Cécile Dufay, galeriste. Galerie Cecile Dufay. Paris 

Pour Charlotte L’Harmeroult le baiser est un vécu pléthorique qu’elle n’a de cesse de rechercher et de transfigurer dans son travail. Il cristallise les passions. Il est une réalité filante qui, une fois déposé, jouit d’une existence éthérée qui ne garde pour trace que l’emprunte qu’il laisse dans le coeur des êtres. Le travail de cette artiste se concentre à rendre l’invisibilité du baiser, visible.

Le contact avec la bouche se pratique pour des raisons sociales et sentimentales. Utiliser avec tact et respect des règles de l’amour et du vivre ensemble, le contact labiale est un geste qui dépose l’ordre. L’intensité avec laquelle Charlotte L’Harmeroult pratique le baiser, propage une déflagration sur le terrain des rites sociaux balisés liés au contact des lèvres et les fait éclater.
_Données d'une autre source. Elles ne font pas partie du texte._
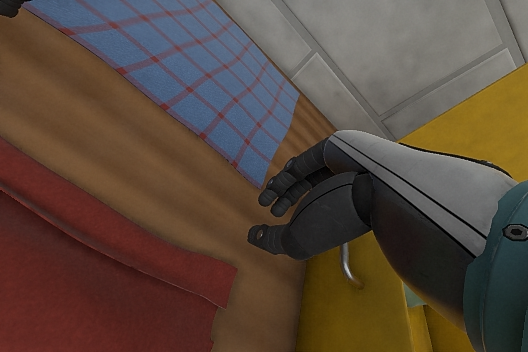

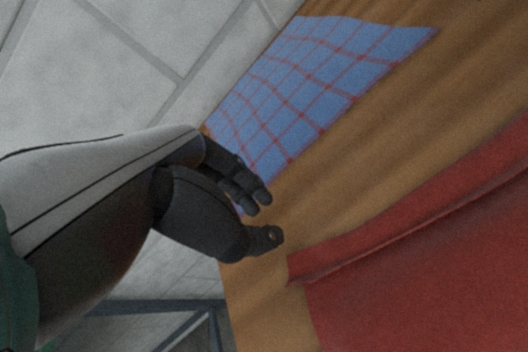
L’organe de la bouche lui permet d’accéder à une liberté émotionnelle qui vient s’incarner lors d’une performance ou bien à la surface d’une toile. L’artiste crée tantôt de l’amour tantôt de la transgression passionnelle. Ainsi, elle chemine vers une cristallisation des émotions, et une transmission des vérités communiquées à autrui.

Charlotte L’Harmeroult cherche les éléments éthérés de l’existence. Elle fait naître des oeuvres qui étendent la réalité poétique du monde contemporain et exorcisent le dangereux soliloque d’un monde urbain qui ne dialogue plus qu’avec lui-même et reste ainsi aveugle fasse à la richesse de ses existences invisibles et métaphysiques.

Aleksandra Olenka Smilek, commissaire d’exposition.